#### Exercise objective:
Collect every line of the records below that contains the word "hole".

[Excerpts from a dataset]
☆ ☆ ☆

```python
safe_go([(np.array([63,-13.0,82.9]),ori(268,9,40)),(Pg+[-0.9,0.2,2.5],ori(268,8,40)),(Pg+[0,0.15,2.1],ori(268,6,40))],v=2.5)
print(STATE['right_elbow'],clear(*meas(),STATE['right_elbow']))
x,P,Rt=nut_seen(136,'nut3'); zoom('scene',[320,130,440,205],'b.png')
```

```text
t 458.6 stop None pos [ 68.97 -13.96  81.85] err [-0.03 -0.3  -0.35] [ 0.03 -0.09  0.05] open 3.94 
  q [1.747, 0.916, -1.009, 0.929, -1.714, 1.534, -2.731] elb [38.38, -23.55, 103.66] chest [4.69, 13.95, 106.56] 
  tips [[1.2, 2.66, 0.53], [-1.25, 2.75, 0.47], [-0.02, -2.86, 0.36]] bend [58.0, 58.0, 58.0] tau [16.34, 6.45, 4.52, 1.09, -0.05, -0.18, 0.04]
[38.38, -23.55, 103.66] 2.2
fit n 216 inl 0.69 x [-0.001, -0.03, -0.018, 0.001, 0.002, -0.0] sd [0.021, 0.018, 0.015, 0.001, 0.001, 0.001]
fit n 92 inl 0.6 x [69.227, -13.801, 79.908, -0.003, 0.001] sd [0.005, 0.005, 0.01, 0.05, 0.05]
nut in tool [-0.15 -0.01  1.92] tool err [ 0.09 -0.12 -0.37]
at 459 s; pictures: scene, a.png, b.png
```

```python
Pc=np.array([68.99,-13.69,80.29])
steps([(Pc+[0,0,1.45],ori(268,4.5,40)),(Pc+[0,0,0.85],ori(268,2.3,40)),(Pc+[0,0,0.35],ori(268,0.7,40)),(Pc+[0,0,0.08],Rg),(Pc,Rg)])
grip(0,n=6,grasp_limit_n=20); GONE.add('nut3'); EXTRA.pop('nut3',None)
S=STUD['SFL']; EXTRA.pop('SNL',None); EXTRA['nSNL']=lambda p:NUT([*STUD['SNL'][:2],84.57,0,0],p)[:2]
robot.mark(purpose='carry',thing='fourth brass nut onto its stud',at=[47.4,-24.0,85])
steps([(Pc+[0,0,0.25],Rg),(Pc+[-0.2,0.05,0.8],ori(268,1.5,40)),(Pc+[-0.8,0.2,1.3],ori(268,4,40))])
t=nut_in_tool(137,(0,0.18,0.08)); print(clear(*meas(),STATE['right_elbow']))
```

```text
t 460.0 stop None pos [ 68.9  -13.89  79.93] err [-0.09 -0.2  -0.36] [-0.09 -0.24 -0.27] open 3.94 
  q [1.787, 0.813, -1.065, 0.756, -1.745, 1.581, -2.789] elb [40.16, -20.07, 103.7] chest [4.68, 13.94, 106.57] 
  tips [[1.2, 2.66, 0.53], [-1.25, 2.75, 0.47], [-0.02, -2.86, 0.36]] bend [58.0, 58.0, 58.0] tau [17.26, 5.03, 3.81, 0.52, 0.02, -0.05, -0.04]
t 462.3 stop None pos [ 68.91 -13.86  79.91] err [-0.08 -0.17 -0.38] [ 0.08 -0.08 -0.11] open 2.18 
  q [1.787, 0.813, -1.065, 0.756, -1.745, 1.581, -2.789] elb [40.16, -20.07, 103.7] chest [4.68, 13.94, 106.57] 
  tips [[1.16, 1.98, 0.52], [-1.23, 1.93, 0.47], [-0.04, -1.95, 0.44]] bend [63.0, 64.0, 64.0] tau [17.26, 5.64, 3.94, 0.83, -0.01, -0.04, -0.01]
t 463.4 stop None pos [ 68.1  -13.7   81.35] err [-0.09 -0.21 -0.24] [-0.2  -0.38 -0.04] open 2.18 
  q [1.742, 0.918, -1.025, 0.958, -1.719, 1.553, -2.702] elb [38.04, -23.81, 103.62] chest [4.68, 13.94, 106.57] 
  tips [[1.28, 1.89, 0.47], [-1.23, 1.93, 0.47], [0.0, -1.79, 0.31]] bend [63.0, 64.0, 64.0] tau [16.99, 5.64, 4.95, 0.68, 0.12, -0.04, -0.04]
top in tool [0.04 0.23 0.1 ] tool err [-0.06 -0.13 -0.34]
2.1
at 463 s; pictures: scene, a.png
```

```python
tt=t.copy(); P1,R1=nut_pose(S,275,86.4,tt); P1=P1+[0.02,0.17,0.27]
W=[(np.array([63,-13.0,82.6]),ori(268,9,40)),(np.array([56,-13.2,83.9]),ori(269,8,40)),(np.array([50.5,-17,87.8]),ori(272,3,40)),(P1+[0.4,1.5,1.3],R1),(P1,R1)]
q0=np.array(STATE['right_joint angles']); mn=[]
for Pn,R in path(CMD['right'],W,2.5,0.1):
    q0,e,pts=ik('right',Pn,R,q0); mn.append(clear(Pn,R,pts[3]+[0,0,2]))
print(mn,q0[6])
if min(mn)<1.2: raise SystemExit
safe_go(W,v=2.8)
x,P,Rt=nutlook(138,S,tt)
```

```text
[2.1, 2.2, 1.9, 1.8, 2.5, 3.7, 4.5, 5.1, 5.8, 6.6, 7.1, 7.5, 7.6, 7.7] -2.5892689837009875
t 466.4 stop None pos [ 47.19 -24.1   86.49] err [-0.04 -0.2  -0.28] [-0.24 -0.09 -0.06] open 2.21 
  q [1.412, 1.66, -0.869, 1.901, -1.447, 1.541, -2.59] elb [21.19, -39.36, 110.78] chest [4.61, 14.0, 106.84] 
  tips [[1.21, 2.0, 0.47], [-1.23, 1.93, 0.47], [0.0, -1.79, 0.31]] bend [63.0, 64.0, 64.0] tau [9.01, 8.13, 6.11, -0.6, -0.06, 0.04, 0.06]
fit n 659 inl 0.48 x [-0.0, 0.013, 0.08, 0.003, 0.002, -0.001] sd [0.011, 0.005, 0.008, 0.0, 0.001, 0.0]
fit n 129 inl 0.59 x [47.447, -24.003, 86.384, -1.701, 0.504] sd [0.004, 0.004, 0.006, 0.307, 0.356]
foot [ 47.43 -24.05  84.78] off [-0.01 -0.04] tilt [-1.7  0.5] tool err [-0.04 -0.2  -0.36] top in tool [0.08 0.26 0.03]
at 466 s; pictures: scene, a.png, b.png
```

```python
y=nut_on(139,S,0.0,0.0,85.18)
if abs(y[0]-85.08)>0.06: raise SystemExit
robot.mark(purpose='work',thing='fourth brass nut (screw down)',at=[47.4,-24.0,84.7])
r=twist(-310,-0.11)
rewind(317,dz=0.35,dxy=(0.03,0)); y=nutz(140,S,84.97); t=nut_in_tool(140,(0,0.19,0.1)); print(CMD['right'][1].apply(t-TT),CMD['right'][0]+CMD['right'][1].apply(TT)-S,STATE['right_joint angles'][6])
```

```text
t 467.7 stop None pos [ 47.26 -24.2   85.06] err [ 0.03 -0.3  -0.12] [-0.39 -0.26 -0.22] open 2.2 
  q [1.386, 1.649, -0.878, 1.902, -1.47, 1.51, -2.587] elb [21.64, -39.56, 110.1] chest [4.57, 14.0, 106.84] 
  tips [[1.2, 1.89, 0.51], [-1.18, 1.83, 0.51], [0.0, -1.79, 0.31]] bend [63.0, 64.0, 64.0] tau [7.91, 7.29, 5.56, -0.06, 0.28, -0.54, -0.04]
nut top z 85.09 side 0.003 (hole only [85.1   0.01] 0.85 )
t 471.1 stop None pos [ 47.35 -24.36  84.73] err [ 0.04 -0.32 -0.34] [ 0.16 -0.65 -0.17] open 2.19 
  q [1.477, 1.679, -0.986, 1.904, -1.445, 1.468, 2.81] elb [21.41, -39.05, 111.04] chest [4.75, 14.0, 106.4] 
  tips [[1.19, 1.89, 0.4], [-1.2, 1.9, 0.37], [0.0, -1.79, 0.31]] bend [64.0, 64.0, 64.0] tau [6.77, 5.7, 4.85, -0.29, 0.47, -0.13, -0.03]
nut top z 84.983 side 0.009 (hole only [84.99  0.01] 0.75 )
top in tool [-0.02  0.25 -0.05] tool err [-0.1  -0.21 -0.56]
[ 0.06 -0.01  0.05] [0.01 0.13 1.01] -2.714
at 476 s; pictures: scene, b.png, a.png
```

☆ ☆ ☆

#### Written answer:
nut top z 85.09 side 0.003 (hole only [85.1   0.01] 0.85 )
nut top z 84.983 side 0.009 (hole only [84.99  0.01] 0.75 )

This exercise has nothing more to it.